Nigeria’s Economy, Others Predicted to Stay on Recovery Path


Solomon Elusoji with agency report

Sub-Saharan Africa will stay on its recovery path next year provided heavyweight economies punch better, a Reuters poll found.

But it stated that the continent would still grow below potential for a part of the world with a growing population. 

A poll of 15 analysts and economists by Reuters, showed that Nigeria, Africa’s biggest economy, would grow 2.6 per cent next year and Kenya would grow 5.8 per cent.

In both cases this would be 0.2 percentage points slower than thought in April. 

“Growth should gain slightly more traction next year, supported by a tendency towards looser monetary policy which will support consumption,” the chief economist for North and West African countries at NKC African Economics, Cobus De Hart said.

Nigerian economic growth accelerated but Kenya’s slowed in the first quarter of the year compared to the same time last year. 

However, even if Ghana’s growth slows as expected to 6.1 per cent in 2020, from 6.5 per cent this year, next year’s performance would still be faster than the six per cent predicted in the last survey. 

Interest rates – in Ghana at 16 per cent, Nigeria at 13.5 per cent and Kenya at nine per cent – were expected to be left unchanged this week, even as they anticipated that the Central Bank of Nigeria would probably ease in September and the other two next year. 

Other major global central banks look set to ease policy soon, the report stated.

Economists largely agreed Sub-Saharan Africa’s growth – which the International Monetary Fund had predicted in April would grow at 3.5 per cent this year – would stay on the recovery path next year. 

South Africa’s Reserve Bank joined other emerging market banks in cutting interest rates last Thursday and De Hart said South Africa would perform slightly better and act as less of a drag on regional growth. 

He included Angola, the third biggest economy in Africa when excluding northern countries such as Egypt and Algeria, as another heavyweight if Nigeria disappoints. 

South Africa – where growth is expected to accelerate to 1.4 per cent next year, from 0.7 per cent in 2019 – has been, alongside Nigeria, a drag on the continent as combined they make up about 50 per cent of Africa’s economy. 

“West Africa is picking up pace nicely, not so much Nigeria though where the rebound is now again looking more fragile. East African growth is seen slowing slightly but will remain very robust from a regional perspective,” said De Hart. 

Zambia has also not been performing well due to a huge debt problem that has weighed on growth prospects. Zambia is expected to grow 3.3 per cent next year, 0.3 percentage points higher than this year but slower than the almost four per cent it grew last year. 

African leaders recently launched a continental free-trade zone after Nigeria finally signed up.

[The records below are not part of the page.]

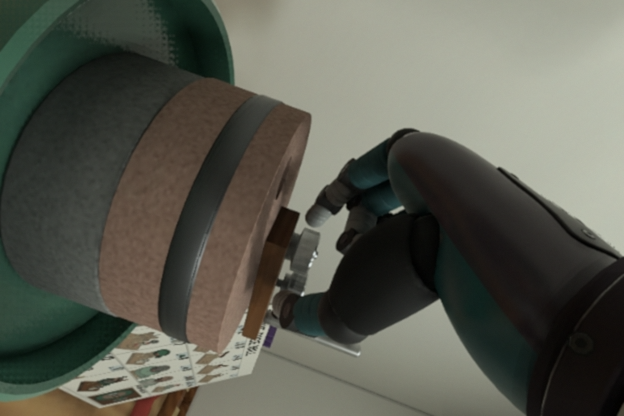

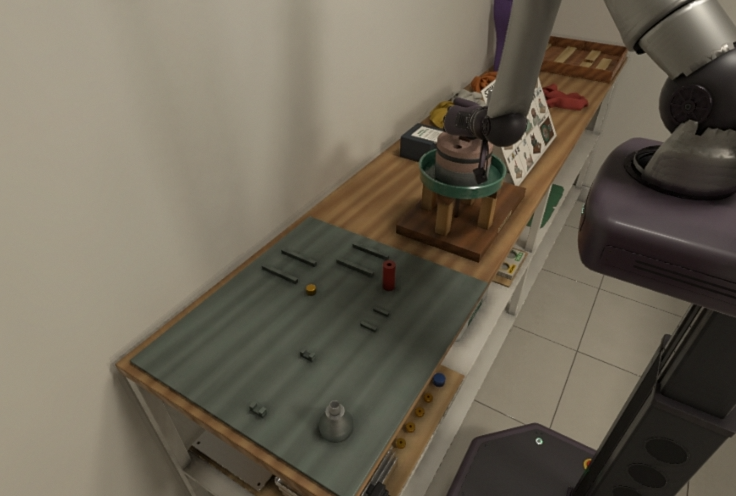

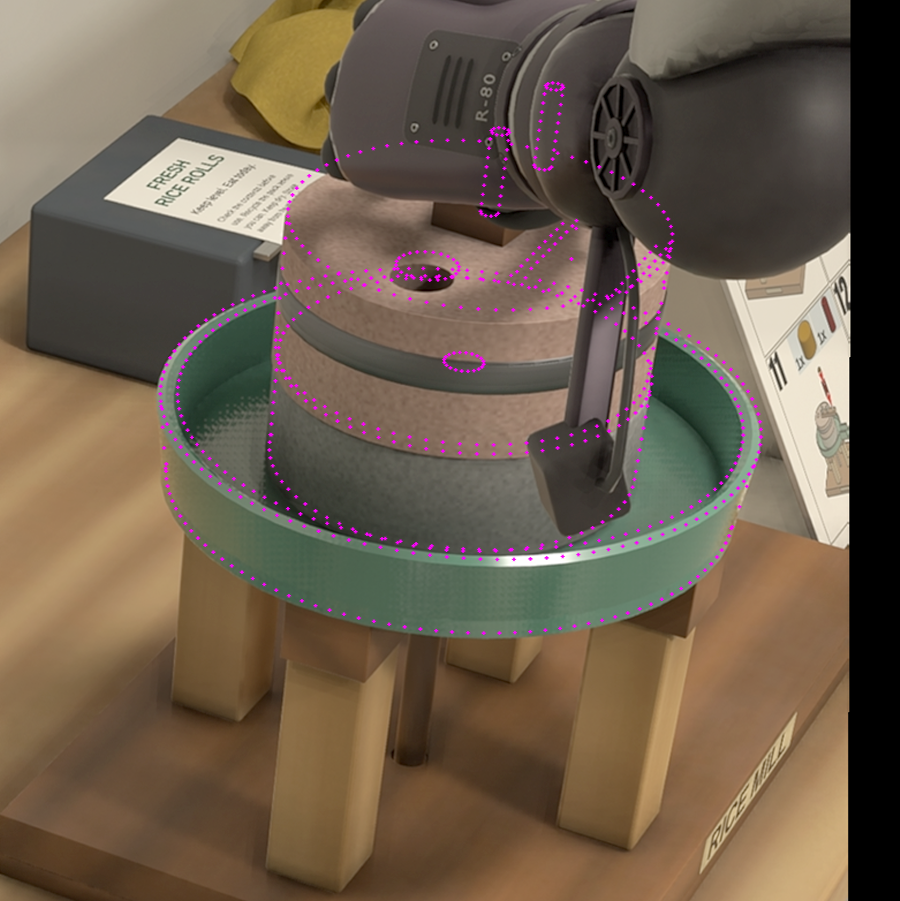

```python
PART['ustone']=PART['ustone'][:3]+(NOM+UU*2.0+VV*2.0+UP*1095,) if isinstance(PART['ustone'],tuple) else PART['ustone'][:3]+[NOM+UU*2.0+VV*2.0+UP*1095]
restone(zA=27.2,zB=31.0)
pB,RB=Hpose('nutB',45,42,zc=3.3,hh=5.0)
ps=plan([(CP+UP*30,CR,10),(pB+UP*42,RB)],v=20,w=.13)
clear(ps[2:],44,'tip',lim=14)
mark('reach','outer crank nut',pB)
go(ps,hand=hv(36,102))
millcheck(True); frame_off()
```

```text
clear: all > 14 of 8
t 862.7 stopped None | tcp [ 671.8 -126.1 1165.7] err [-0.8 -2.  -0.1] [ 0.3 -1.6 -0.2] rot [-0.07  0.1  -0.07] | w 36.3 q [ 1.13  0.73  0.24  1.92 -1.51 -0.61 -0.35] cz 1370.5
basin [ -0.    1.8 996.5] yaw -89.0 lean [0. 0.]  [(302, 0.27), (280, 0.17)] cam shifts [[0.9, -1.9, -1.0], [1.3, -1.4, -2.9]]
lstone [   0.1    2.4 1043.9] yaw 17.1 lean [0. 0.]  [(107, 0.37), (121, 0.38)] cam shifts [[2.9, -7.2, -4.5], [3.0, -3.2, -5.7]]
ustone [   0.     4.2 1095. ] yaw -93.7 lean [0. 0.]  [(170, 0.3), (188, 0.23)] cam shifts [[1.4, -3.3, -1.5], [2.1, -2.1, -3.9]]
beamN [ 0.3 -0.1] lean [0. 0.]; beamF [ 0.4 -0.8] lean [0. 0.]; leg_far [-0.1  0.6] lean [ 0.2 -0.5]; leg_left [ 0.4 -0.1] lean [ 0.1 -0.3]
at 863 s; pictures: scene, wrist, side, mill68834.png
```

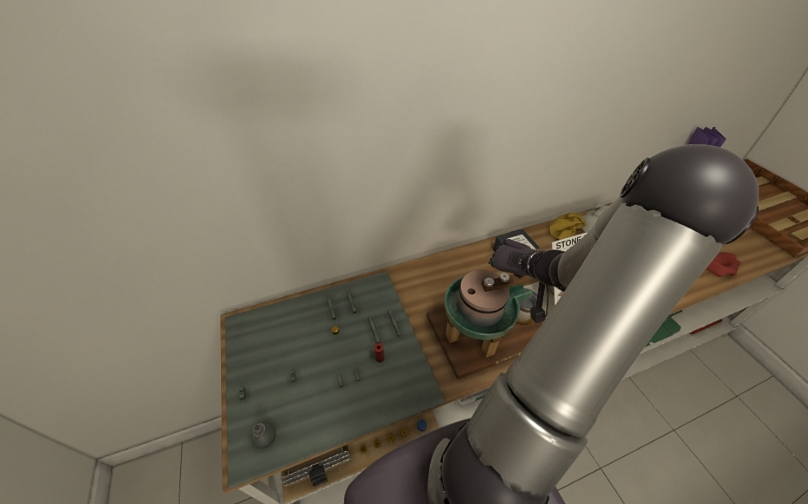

If successful, it would unite 1.3 billion people and create a $3.4 trillion economic bloc, ushering in a new era of development. 

But infrastructure bottlenecks have often frustrated efforts to develop an African manufacturing base similar to the Asian tigers. 

“The meaningful impact would take at least 10 years of deliberate implementation,” said Rafiq Raji, chief economist at Macroafricaintel in Lagos. 

There would need to be a greater political will to make the trade pact work and avoid past failures, analysts said. 

“Hurdles remain, with burgeoning youth populations, high unemployment, shrinking global value chains, and increasing deglobalisation. African governments have little choice but to make the AfCTA work,” Raji said.